ASy_Dev
ASy_Dev

Reputation: 11

squash hundreds of commits and rebase kicks off a large conflict resolution

I have a "long lived feature" branch that i have been working for last 2 months. It has 211 commits that i want to squash into single commit before this "long lived feature branch" can be merged with "origin master". When i run "git rebase -i HEAD~210" it kicks off a conflict resolution process of more than 500 conflicts.

What's the best way to squash commits and complete rebase ?

When i do:

git rerere
git rebase -i HEAD~210
# change all "pick" with "squash" and save and exit followed by single
# commit message

It will then present me with 500 or so conflicts to be resolved which is my problem. i.e. is there any way i can get away with it?

There are only 4 files that keep repeating and git rerere hasnt been of much help.

My other confusion is why i get more than 500 conflicts to be resolved when the commits are 211?

I have been reading on merge vs rebase and the difference seems to be only retaining history or not but in effect processes are quite different. merge works fine but rebase creates a lot of trouble.
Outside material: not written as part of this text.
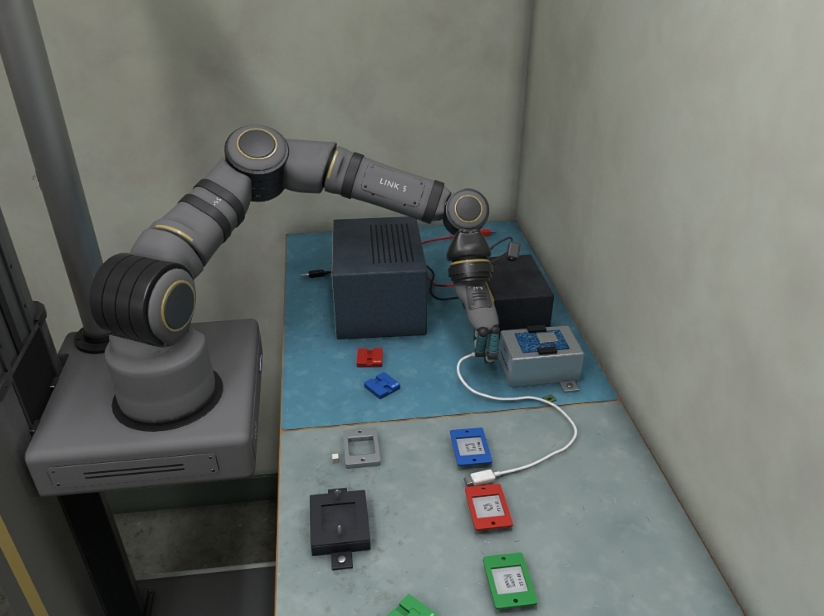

I have been thinking of creating another feature branch and run git merge --squash to get rid of commits but my colleagues have already committed on a PR based on my "long lived feature branch" and i would prefer a way to sort out this issue without creating another branch

Upvotes: 0

Views: 802

Answers (2)

eftshift0
eftshift0

Reputation: 30307

If in the end you want to have a single commit to then merge into the main branch, then you can just as well merge with main branch and then do a soft reset.... "tomato/tomato", "potato/potato".

git checkout my-long-branch
git merge main-branch
# get that merge finished if there are conflicts....
# when the merge commit is finished:
git reset--soft main-branch
git commit -m "a single commit for my long branch"
# now if you try to merge that ibto main branch, it should be fine

Upvotes: 1

LeGEC
LeGEC

Reputation: 52186

Here is a recipe to create a branch which groups all the changes brought by your feature branch squashed in one single commit:

# from your feature branch:
git switch my-long-lived-branch

# create a working branch:
git switch -c my-squashed-branch

# bring all changes together, on top of the last sync point with master:
git reset --soft $(git merge-base HEAD master)
# and commit:
git commit   # all changes in one commit

You now have my-squashed-branch, which introduces the exact same changes as your initial branch, with only one commit. That commit is based on the last point in master where you synced master with your branch.
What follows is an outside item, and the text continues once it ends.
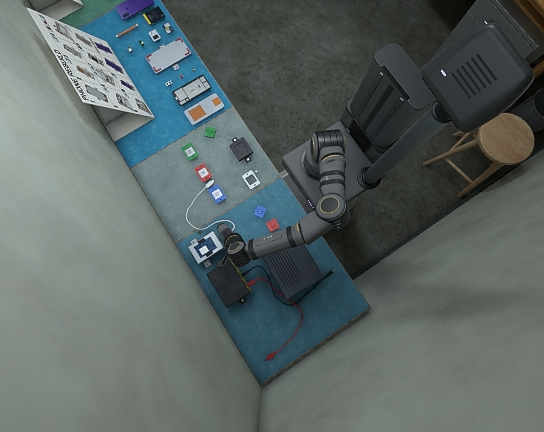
You may open a pull request directly from that squashed branch, or run git fetch; git rebase origin/master to rebase it on the latest version of master before opening that pull request.
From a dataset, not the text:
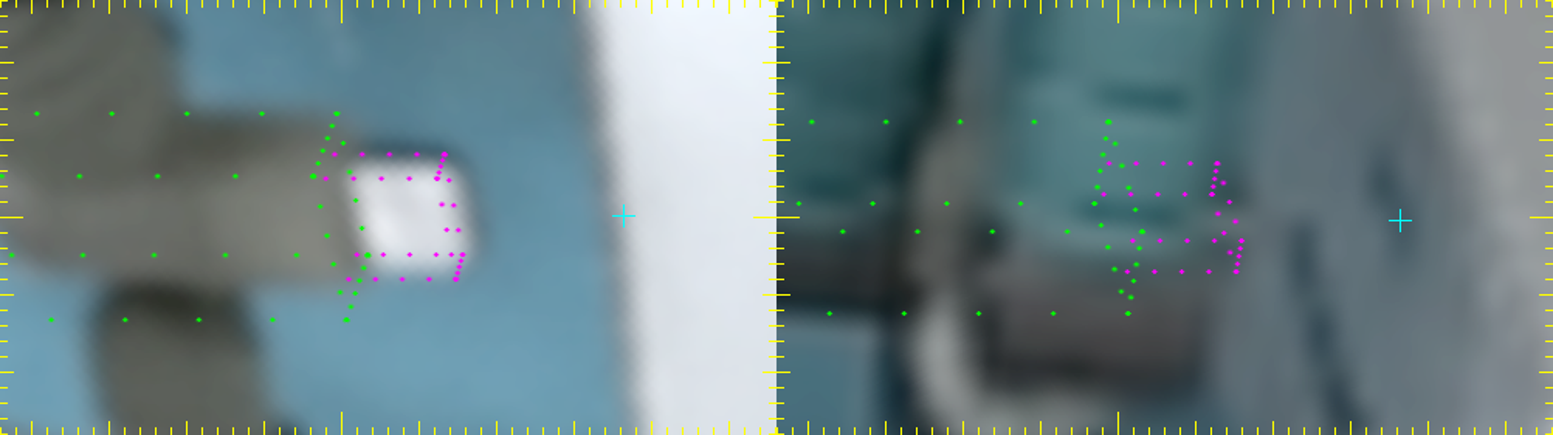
Should there be conflicts in that last rebase, at least they will be contained to one single commit.

note: if the branch modifies 500 files, and that out of bad luck these same 500 files have also been modified on master, you may have 500 conflicts even though there is one single commit.

The number of conflicts is bound by the number of individual file changes (if you have 200 commits, you would have to sum the number of file changes in each commit), not by the number of commits alone.